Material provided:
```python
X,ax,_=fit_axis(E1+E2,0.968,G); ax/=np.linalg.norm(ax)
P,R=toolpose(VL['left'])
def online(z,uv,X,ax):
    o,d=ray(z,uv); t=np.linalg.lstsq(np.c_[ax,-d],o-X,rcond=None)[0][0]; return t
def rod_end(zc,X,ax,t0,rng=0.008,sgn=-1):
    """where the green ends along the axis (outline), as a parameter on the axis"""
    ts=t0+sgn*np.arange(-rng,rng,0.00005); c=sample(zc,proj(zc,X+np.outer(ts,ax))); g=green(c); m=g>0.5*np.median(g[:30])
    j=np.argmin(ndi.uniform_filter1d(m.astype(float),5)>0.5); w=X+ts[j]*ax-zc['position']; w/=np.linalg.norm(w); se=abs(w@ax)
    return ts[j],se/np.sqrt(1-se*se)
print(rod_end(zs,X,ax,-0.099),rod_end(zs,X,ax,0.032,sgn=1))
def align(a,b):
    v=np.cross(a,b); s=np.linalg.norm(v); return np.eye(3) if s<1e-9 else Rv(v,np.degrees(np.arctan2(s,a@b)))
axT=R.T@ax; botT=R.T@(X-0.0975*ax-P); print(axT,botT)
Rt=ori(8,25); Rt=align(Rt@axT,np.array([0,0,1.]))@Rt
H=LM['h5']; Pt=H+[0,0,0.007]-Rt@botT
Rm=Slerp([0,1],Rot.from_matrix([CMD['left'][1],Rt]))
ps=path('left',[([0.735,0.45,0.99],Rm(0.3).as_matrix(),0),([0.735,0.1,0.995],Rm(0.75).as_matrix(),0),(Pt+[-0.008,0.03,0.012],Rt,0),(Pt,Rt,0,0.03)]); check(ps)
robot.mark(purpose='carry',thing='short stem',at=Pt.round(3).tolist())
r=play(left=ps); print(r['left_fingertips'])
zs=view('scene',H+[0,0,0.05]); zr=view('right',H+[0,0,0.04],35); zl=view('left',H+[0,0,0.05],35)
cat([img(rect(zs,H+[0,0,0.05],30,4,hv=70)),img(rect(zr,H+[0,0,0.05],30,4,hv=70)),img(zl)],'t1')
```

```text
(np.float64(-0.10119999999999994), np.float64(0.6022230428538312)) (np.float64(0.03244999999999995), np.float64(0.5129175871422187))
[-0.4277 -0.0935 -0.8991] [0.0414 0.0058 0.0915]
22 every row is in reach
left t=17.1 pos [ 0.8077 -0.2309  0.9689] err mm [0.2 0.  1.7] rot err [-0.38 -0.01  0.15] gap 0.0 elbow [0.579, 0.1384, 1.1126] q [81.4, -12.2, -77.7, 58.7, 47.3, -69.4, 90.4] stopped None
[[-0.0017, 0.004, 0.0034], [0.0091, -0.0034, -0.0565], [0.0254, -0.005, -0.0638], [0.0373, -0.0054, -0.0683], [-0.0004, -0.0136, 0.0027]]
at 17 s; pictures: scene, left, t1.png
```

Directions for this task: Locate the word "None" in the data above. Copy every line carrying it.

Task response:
    o,d=ray(z,uv); t=np.linalg.lstsq(np.c_[ax,-d],o-X,rcond=None)[0][0]; return t
left t=17.1 pos [ 0.8077 -0.2309  0.9689] err mm [0.2 0.  1.7] rot err [-0.38 -0.01  0.15] gap 0.0 elbow [0.579, 0.1384, 1.1126] q [81.4, -12.2, -77.7, 58.7, 47.3, -69.4, 90.4] stopped None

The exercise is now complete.